Oprócz dokumentów opracowanych przez naukowców z poznańskiego oddziału Instytutu Pamięci Narodowej pojawiły się też świadectwa i wspomnienia przybyłych widzów potwierdzające odwagę i determinację w niesieniu pomocy przez członków Solidarności Walczącej ludziom spoza swojego środowiska. Liczyło się dążenie do znalezienia właściwej miary między doświadczeniem a wizją, prowadził ich prawdziwy talent i niekłamana pasja w poszukiwaniu sensu twórczej drogi, jak np. u Ludwiki Ogorzelec, sławnej polskiej rzeźbiarki z Wrocławia, osiadłej w Paryżu w połowie lat osiemdziesiątych, która wielu z nas pomagała poznawać świat spoza peerelowskiej kurtyny.

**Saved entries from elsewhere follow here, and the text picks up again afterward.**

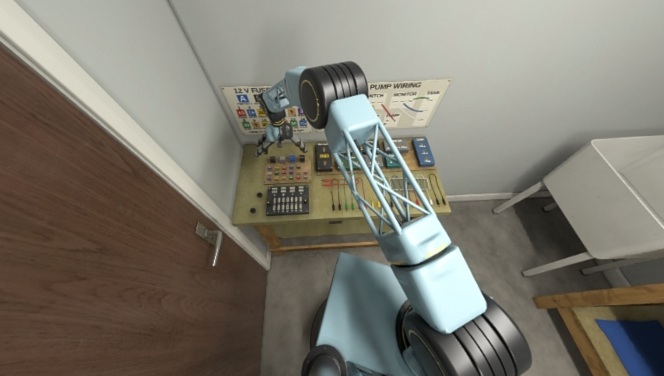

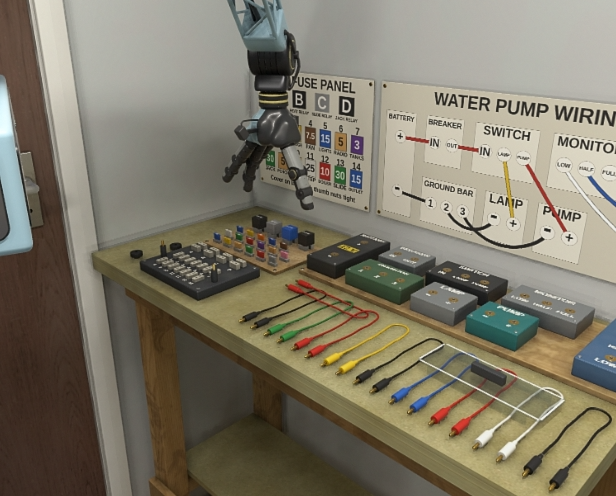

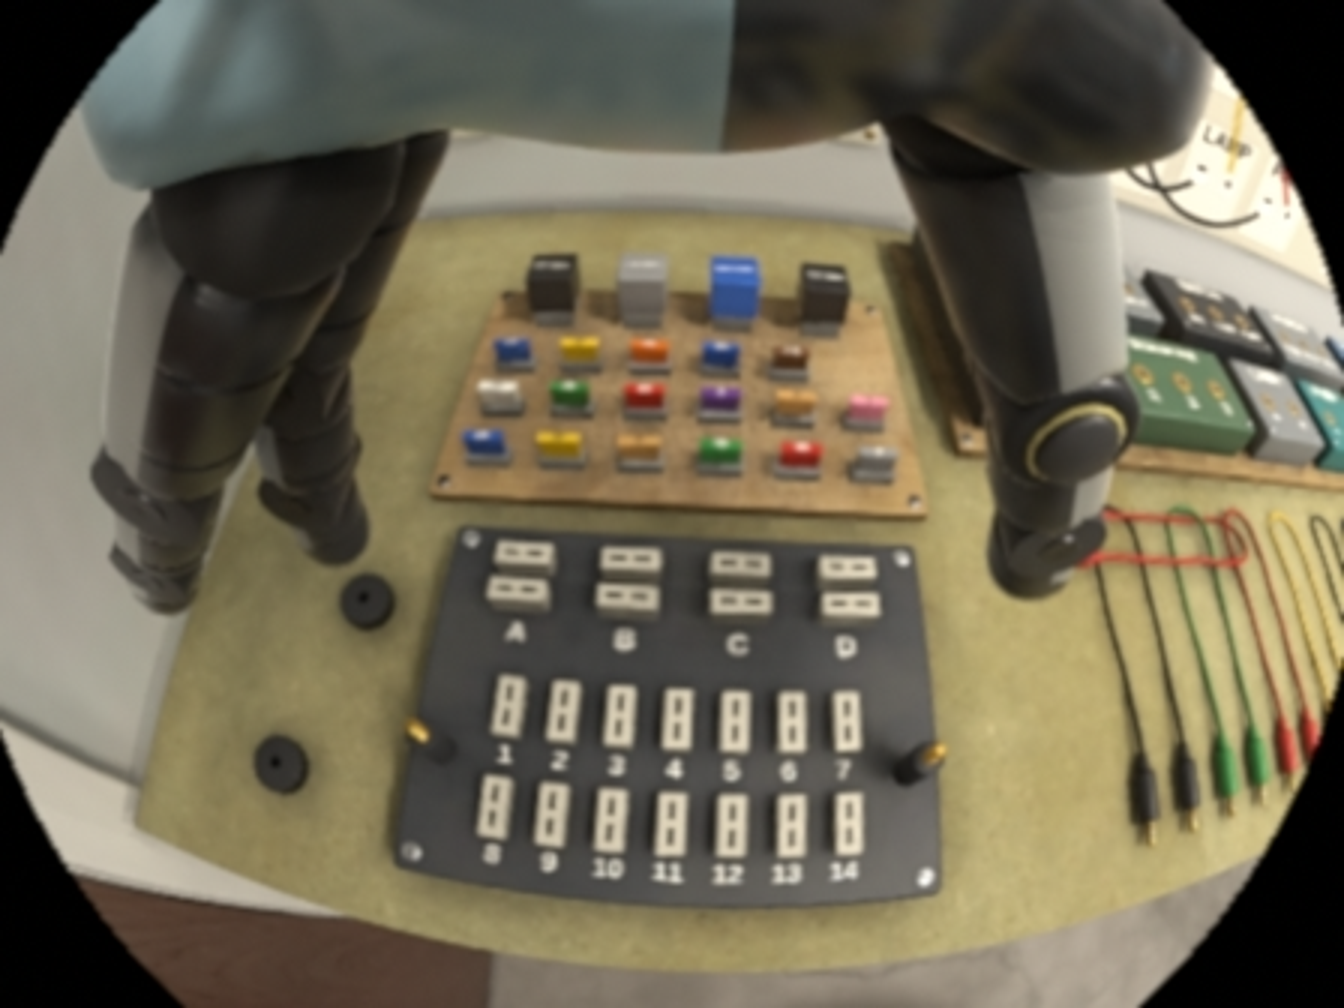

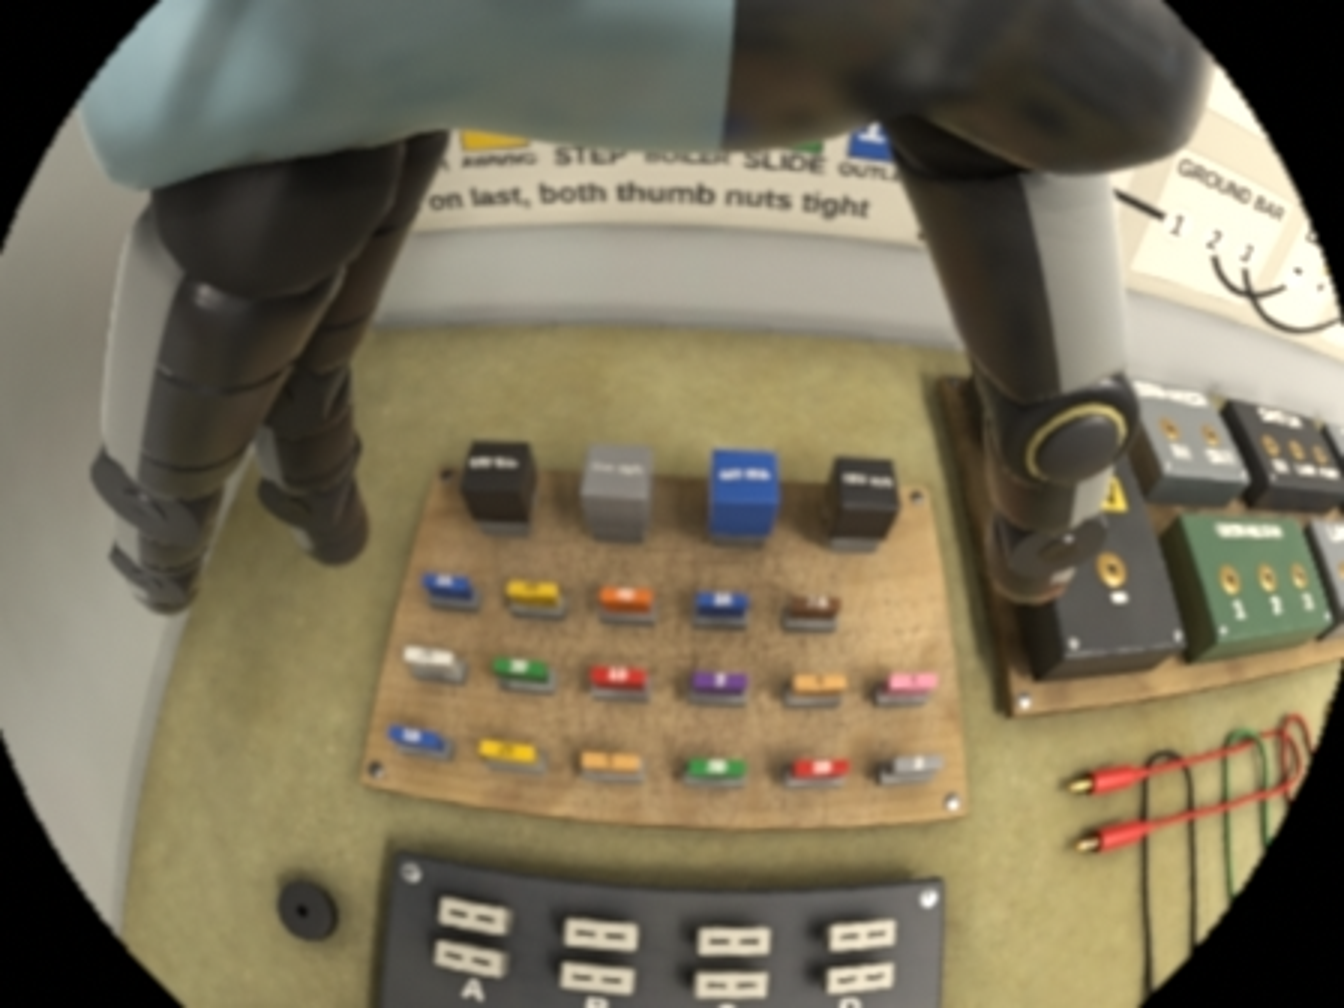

Bez poczucia tożsamości trudno odnaleźć własne miejsce we wspólnocie i bezkompromisowo powiedzieć światu swoje „tak”, poczuć się godnie w swoim domu i doznać w nim wspólnej obecności, chociaż wciąż pozostaje wiele pytań bez odpowiedzi.

Teresa Tomsia

Tekst Teresy Tomsi ukazał się w dwumiesięczniku literackim „Topos” 1/2017
www.topos.com.pl

 

 

 

Teresa Tomsia – autorka szkiców o literaturze oraz książek poetyckich przetłumaczonych na język niemiecki (Wieczna rzeka – Der ewige Fluss, W drodze 1996) i francuski (Piękniejsze – Schöner – C'est plus beau, Verlag im Wald 2000); publikowała w „Arkuszu”, paryskiej „Kulturze”, „Toposie”, „Tyglu Kultury”, „Gazecie Malarzy i Poetów”, „Wyspie”. Ostatnio wydała prozę podróżną z historią deportacji Wielkopolanek w tle Z szarego notatnika (WBPiCAK, Poznań 2015) i dwa tomiki wierszy w Bibliotece „Toposu”: Gdyby to było proste, T.109, Sopot 2015; Kobieta w kaplicy, T.132, Sopot 2016, tomik nominowany do Nagrody Literackiej im. Ks. Jana Twardowskiego). Od kilkunastu lat współpracuje z Domem Pallotynów w Paryżu: w kapitule Nagrody im. Ks. Józefa Sadzika w latach 2000-2008, pisze eseje o współczesnej kulturze dla polonijnego internetowego „Recogito”, które prowadzi Marek Wittbrot. Wielokrotnie nagradzana za osiągnięcia artystyczne i upowszechnianie prawdy historii; należy do Stowarzyszenia Pisarzy Polskich; pochodzi z rodziny Kresowian; mieszka w Poznaniu.